“Nos debemos convencer de la prioridad de la ética sobre la técnica, del primado de la persona sobre las cosas, y de la superioridad sobre la materia”. (Juan Pablo II en su discurso de la Libertad de la conciencia y las religiones, 1 septiembre 1980)
El hombre, dentro de todas las imperfecciones que lo acompañan, tiene una que especialmente atenta contra la unión permanente con Dios: La duda. Esta, a su vez, reduce la fe cuya finalidad es abrir nuestro corazón al Espíritu del Señor.

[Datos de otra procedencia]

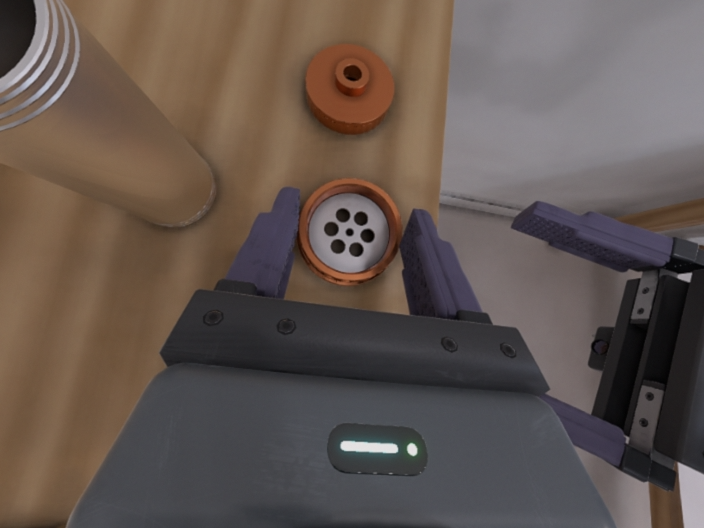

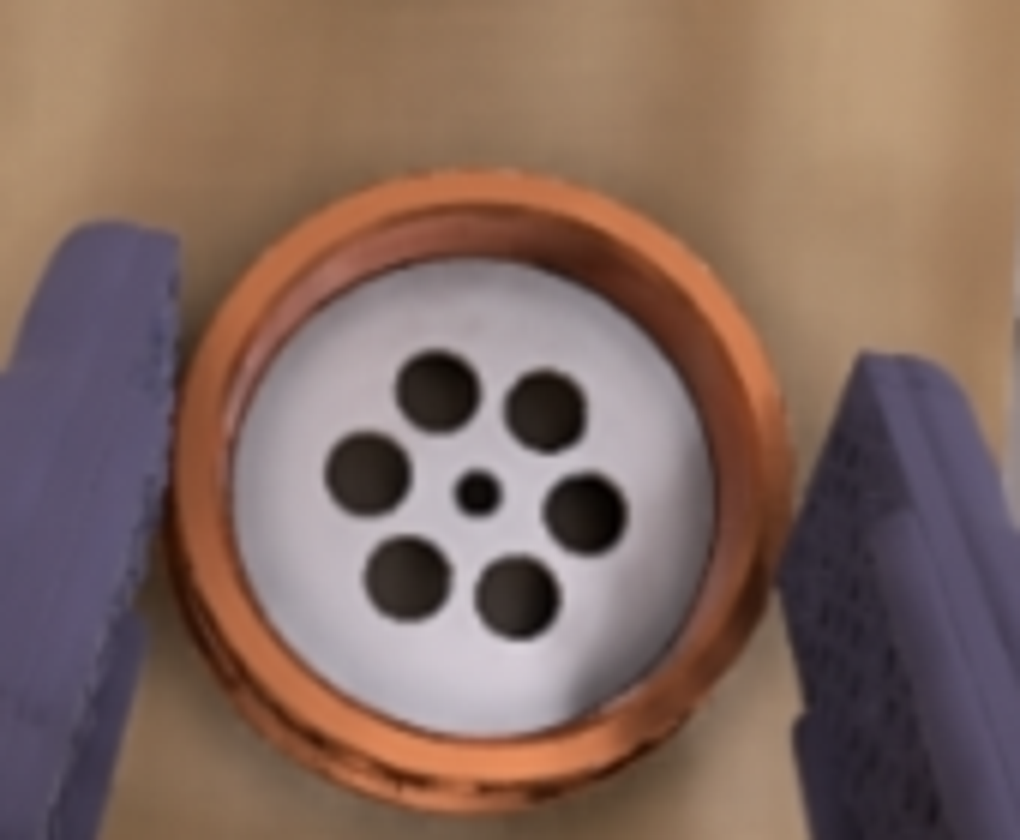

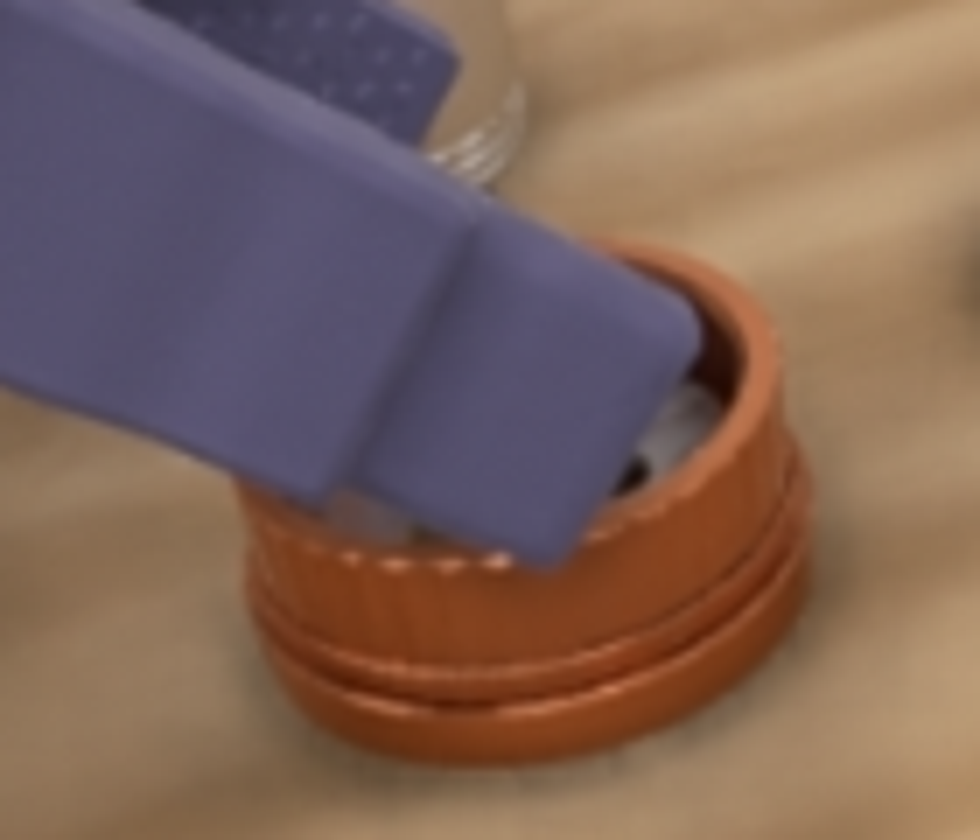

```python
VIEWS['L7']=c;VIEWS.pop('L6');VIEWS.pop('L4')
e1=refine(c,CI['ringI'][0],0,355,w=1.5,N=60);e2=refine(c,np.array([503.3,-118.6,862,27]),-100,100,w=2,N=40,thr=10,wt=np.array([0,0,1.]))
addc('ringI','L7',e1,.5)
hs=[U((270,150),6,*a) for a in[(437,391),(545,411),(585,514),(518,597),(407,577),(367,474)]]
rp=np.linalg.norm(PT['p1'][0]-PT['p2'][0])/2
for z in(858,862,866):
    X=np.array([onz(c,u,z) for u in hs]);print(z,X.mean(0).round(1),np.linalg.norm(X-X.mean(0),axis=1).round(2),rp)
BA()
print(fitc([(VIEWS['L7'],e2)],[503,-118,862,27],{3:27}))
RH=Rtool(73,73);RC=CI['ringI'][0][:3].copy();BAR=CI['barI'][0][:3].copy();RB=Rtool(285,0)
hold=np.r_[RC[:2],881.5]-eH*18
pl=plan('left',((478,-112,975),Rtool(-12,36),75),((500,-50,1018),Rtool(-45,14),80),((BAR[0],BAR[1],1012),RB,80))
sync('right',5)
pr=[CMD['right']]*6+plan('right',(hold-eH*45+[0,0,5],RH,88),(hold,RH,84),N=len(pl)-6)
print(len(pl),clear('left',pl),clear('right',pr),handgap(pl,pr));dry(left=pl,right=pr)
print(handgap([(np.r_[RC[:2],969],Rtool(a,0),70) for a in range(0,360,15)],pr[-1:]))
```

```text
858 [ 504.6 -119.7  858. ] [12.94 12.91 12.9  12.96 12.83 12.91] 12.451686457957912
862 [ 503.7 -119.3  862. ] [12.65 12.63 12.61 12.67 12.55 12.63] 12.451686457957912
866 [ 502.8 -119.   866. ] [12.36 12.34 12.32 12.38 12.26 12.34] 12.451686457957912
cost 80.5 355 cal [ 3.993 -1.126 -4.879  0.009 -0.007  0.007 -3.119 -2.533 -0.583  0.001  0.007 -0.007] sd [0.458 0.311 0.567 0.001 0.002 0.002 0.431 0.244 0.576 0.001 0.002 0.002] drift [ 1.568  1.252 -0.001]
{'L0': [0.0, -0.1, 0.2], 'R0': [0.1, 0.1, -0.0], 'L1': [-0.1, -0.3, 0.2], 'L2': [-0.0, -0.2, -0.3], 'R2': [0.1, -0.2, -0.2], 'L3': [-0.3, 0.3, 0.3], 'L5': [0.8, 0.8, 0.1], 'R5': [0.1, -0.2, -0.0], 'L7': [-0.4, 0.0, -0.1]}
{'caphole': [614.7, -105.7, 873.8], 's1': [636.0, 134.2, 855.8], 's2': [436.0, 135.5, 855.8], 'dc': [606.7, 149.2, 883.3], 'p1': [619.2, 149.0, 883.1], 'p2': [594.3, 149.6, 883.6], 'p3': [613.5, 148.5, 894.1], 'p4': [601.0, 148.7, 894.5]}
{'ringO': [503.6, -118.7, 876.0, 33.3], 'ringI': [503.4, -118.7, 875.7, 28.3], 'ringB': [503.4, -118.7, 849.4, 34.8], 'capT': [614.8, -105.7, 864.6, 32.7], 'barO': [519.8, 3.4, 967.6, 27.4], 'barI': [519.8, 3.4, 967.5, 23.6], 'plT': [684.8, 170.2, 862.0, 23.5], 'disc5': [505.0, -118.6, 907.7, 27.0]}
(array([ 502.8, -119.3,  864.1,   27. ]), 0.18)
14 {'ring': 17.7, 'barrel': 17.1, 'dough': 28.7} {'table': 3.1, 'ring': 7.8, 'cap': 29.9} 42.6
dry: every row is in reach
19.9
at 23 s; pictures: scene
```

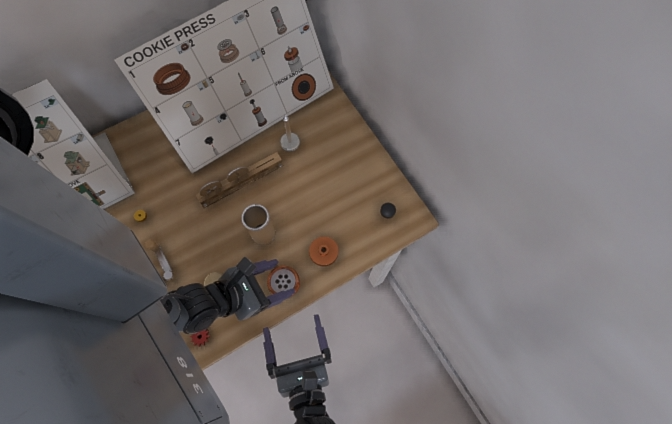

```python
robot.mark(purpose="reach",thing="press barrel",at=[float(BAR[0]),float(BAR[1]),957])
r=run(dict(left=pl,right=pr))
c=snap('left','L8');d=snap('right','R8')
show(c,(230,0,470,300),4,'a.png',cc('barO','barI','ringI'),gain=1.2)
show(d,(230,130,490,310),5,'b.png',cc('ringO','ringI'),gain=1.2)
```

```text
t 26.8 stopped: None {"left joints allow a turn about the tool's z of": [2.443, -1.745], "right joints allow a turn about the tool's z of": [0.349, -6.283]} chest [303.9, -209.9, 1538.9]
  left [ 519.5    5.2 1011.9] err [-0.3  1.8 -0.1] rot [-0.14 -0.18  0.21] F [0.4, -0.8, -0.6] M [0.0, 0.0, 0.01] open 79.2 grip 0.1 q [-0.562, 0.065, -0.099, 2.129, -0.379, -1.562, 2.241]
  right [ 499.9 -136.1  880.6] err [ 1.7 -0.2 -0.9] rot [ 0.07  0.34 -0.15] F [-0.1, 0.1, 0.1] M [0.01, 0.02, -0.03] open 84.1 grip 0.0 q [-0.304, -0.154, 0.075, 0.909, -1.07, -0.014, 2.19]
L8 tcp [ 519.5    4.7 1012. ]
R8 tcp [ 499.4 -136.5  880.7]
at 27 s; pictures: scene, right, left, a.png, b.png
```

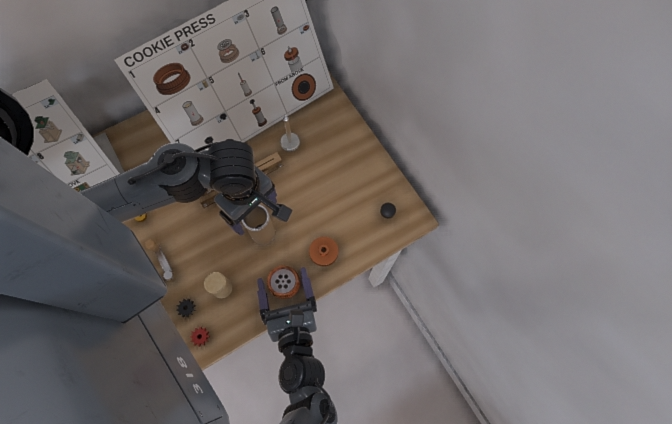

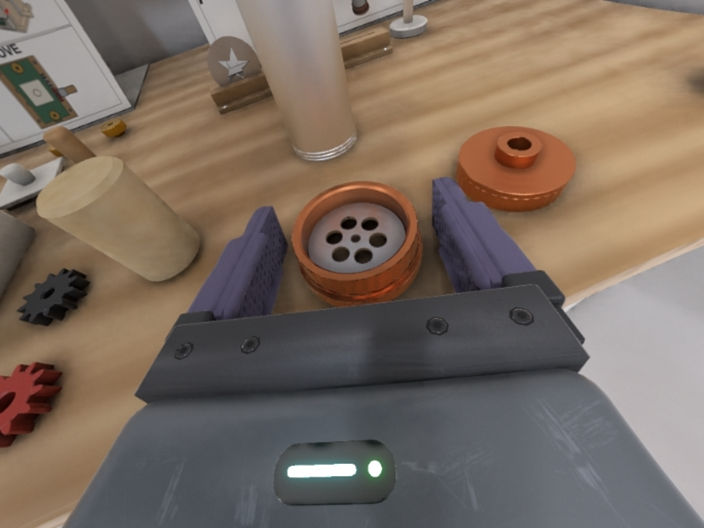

Hasta finales del siglo XVI y comienzos del XVII, existía entre la comunidad cristiana una fe absoluta e inquebrantable sobre la presencia de Dios en nuestra vida, el regalo de un mundo maravilloso y la presencia redentora de Jesús como vehículo exclusivo para llegar a conquistar la vida eterna. Sin embargo, después que se empiezan a producir algunos descubrimientos científicos junto a teorías “revolucionarias” muy ajustadas a la “lógica humana”, se generó un distanciamiento espiritual con Dios.
Hasta ese entonces el cristianismo era un estilo de vida junto a Dios y al servicio de las comunidades. Los cristianos creían en la unión espiritual de los bautizados y para ellos la Buena Nueva era la confirmación de una promesa presentada por el Hijo de Dios durante su transitar entre nosotros.
Después, cuando se concluye que las cosas no eran como se suponía (por ejemplo que la tierra no era el centro del universo), la división empieza a marcar el camino del cristiano, en una historia que tal vez muchos conocen o pudieran descubrir a través de los anales escritos desde siglos atrás.
Sin embargo, al pasar el tiempo y observar como la tecnología y la ciencia avanzan a pasos agigantados, se puede notar que las explicaciones que eran “lógicas” en muchos momentos se contradicen o simplemente no son tan ciertas y contundentes como inicialmente se pensaba. Por eso resulta común leer u oír que “algo que era ya no es”.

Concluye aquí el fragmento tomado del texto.